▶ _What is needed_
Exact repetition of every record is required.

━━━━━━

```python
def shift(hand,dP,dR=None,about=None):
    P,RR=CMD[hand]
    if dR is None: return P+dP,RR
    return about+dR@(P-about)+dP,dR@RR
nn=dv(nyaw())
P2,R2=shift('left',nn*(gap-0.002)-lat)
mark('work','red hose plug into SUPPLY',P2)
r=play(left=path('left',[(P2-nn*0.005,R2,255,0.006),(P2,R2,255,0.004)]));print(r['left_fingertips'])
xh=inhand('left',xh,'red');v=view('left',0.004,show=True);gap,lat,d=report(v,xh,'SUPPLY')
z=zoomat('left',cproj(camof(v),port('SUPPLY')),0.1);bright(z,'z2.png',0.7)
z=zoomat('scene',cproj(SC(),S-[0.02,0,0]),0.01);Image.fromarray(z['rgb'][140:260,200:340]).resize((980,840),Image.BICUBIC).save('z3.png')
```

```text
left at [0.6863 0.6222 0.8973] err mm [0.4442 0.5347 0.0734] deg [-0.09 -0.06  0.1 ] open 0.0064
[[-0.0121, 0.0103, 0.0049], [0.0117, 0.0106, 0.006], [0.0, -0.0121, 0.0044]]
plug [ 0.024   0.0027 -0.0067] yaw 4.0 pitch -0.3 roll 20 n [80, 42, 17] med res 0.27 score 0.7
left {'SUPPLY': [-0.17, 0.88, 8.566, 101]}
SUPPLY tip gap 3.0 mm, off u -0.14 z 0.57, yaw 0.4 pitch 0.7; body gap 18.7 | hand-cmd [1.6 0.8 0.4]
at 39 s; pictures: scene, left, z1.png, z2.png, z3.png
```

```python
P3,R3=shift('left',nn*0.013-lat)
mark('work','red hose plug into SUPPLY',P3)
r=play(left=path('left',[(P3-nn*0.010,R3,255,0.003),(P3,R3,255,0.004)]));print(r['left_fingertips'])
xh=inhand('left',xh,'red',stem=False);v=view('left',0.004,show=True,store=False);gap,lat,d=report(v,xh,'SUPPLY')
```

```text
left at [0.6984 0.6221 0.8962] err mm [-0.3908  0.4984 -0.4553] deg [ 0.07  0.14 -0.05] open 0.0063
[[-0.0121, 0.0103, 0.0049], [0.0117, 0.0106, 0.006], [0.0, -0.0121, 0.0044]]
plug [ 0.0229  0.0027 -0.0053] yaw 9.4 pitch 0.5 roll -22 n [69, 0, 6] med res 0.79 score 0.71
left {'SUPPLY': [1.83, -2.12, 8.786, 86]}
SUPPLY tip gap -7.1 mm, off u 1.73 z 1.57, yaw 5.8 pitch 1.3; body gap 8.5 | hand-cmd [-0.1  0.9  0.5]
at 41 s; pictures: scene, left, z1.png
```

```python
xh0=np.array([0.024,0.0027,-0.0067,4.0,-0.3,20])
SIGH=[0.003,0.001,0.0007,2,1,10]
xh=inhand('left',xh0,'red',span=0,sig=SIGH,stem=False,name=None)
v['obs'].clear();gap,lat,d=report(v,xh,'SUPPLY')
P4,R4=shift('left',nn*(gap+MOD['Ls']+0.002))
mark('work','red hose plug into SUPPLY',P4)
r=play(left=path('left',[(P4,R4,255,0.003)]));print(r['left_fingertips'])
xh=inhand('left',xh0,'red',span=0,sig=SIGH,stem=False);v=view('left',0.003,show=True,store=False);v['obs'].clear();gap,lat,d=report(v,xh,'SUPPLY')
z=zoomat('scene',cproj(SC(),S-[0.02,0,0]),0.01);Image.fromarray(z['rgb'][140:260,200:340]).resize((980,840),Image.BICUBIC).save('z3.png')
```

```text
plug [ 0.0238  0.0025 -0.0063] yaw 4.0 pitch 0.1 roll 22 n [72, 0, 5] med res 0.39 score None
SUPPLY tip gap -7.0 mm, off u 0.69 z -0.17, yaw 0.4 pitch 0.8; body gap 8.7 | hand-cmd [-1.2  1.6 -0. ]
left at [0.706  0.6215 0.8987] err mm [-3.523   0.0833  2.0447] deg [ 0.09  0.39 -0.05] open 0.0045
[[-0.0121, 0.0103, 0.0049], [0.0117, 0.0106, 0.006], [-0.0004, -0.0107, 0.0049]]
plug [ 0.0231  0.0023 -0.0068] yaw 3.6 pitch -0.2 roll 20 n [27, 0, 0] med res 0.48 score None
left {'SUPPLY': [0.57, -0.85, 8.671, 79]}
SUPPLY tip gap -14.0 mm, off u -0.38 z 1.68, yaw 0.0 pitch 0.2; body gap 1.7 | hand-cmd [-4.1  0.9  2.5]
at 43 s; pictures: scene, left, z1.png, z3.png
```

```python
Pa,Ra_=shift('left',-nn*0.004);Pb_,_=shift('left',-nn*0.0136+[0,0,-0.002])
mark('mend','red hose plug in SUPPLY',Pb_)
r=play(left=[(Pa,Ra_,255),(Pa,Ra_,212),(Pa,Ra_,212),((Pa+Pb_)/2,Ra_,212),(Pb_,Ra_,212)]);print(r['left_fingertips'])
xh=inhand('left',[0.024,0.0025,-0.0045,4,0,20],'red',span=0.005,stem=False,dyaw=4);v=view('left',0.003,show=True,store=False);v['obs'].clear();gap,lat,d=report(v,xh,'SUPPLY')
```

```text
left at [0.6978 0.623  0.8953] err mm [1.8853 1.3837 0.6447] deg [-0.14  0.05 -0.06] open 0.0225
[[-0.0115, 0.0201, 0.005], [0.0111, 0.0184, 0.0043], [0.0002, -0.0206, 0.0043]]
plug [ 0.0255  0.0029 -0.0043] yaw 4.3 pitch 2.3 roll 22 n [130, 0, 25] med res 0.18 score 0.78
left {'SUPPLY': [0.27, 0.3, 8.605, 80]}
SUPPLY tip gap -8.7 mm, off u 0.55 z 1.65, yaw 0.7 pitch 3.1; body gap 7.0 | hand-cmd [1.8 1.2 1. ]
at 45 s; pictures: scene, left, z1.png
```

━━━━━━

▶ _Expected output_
```python
def shift(hand,dP,dR=None,about=None):
    P,RR=CMD[hand]
    if dR is None: return P+dP,RR
    return about+dR@(P-about)+dP,dR@RR
nn=dv(nyaw())
P2,R2=shift('left',nn*(gap-0.002)-lat)
mark('work','red hose plug into SUPPLY',P2)
r=play(left=path('left',[(P2-nn*0.005,R2,255,0.006),(P2,R2,255,0.004)]));print(r['left_fingertips'])
xh=inhand('left',xh,'red');v=view('left',0.004,show=True);gap,lat,d=report(v,xh,'SUPPLY')
z=zoomat('left',cproj(camof(v),port('SUPPLY')),0.1);bright(z,'z2.png',0.7)
z=zoomat('scene',cproj(SC(),S-[0.02,0,0]),0.01);Image.fromarray(z['rgb'][140:260,200:340]).resize((980,840),Image.BICUBIC).save('z3.png')
```

```text
left at [0.6863 0.6222 0.8973] err mm [0.4442 0.5347 0.0734] deg [-0.09 -0.06  0.1 ] open 0.0064
[[-0.0121, 0.0103, 0.0049], [0.0117, 0.0106, 0.006], [0.0, -0.0121, 0.0044]]
plug [ 0.024   0.0027 -0.0067] yaw 4.0 pitch -0.3 roll 20 n [80, 42, 17] med res 0.27 score 0.7
left {'SUPPLY': [-0.17, 0.88, 8.566, 101]}
SUPPLY tip gap 3.0 mm, off u -0.14 z 0.57, yaw 0.4 pitch 0.7; body gap 18.7 | hand-cmd [1.6 0.8 0.4]
at 39 s; pictures: scene, left, z1.png, z2.png, z3.png
```

```python
P3,R3=shift('left',nn*0.013-lat)
mark('work','red hose plug into SUPPLY',P3)
r=play(left=path('left',[(P3-nn*0.010,R3,255,0.003),(P3,R3,255,0.004)]));print(r['left_fingertips'])
xh=inhand('left',xh,'red',stem=False);v=view('left',0.004,show=True,store=False);gap,lat,d=report(v,xh,'SUPPLY')
```

```text
left at [0.6984 0.6221 0.8962] err mm [-0.3908  0.4984 -0.4553] deg [ 0.07  0.14 -0.05] open 0.0063
[[-0.0121, 0.0103, 0.0049], [0.0117, 0.0106, 0.006], [0.0, -0.0121, 0.0044]]
plug [ 0.0229  0.0027 -0.0053] yaw 9.4 pitch 0.5 roll -22 n [69, 0, 6] med res 0.79 score 0.71
left {'SUPPLY': [1.83, -2.12, 8.786, 86]}
SUPPLY tip gap -7.1 mm, off u 1.73 z 1.57, yaw 5.8 pitch 1.3; body gap 8.5 | hand-cmd [-0.1  0.9  0.5]
at 41 s; pictures: scene, left, z1.png
```

```python
xh0=np.array([0.024,0.0027,-0.0067,4.0,-0.3,20])
SIGH=[0.003,0.001,0.0007,2,1,10]
xh=inhand('left',xh0,'red',span=0,sig=SIGH,stem=False,name=None)
v['obs'].clear();gap,lat,d=report(v,xh,'SUPPLY')
P4,R4=shift('left',nn*(gap+MOD['Ls']+0.002))
mark('work','red hose plug into SUPPLY',P4)
r=play(left=path('left',[(P4,R4,255,0.003)]));print(r['left_fingertips'])
xh=inhand('left',xh0,'red',span=0,sig=SIGH,stem=False);v=view('left',0.003,show=True,store=False);v['obs'].clear();gap,lat,d=report(v,xh,'SUPPLY')
z=zoomat('scene',cproj(SC(),S-[0.02,0,0]),0.01);Image.fromarray(z['rgb'][140:260,200:340]).resize((980,840),Image.BICUBIC).save('z3.png')
```

```text
plug [ 0.0238  0.0025 -0.0063] yaw 4.0 pitch 0.1 roll 22 n [72, 0, 5] med res 0.39 score None
SUPPLY tip gap -7.0 mm, off u 0.69 z -0.17, yaw 0.4 pitch 0.8; body gap 8.7 | hand-cmd [-1.2  1.6 -0. ]
left at [0.706  0.6215 0.8987] err mm [-3.523   0.0833  2.0447] deg [ 0.09  0.39 -0.05] open 0.0045
[[-0.0121, 0.0103, 0.0049], [0.0117, 0.0106, 0.006], [-0.0004, -0.0107, 0.0049]]
plug [ 0.0231  0.0023 -0.0068] yaw 3.6 pitch -0.2 roll 20 n [27, 0, 0] med res 0.48 score None
left {'SUPPLY': [0.57, -0.85, 8.671, 79]}
SUPPLY tip gap -14.0 mm, off u -0.38 z 1.68, yaw 0.0 pitch 0.2; body gap 1.7 | hand-cmd [-4.1  0.9  2.5]
at 43 s; pictures: scene, left, z1.png, z3.png
```

```python
Pa,Ra_=shift('left',-nn*0.004);Pb_,_=shift('left',-nn*0.0136+[0,0,-0.002])
mark('mend','red hose plug in SUPPLY',Pb_)
r=play(left=[(Pa,Ra_,255),(Pa,Ra_,212),(Pa,Ra_,212),((Pa+Pb_)/2,Ra_,212),(Pb_,Ra_,212)]);print(r['left_fingertips'])
xh=inhand('left',[0.024,0.0025,-0.0045,4,0,20],'red',span=0.005,stem=False,dyaw=4);v=view('left',0.003,show=True,store=False);v['obs'].clear();gap,lat,d=report(v,xh,'SUPPLY')
```

```text
left at [0.6978 0.623  0.8953] err mm [1.8853 1.3837 0.6447] deg [-0.14  0.05 -0.06] open 0.0225
[[-0.0115, 0.0201, 0.005], [0.0111, 0.0184, 0.0043], [0.0002, -0.0206, 0.0043]]
plug [ 0.0255  0.0029 -0.0043] yaw 4.3 pitch 2.3 roll 22 n [130, 0, 25] med res 0.18 score 0.78
left {'SUPPLY': [0.27, 0.3, 8.605, 80]}
SUPPLY tip gap -8.7 mm, off u 0.55 z 1.65, yaw 0.7 pitch 3.1; body gap 7.0 | hand-cmd [1.8 1.2 1. ]
at 45 s; pictures: scene, left, z1.png
```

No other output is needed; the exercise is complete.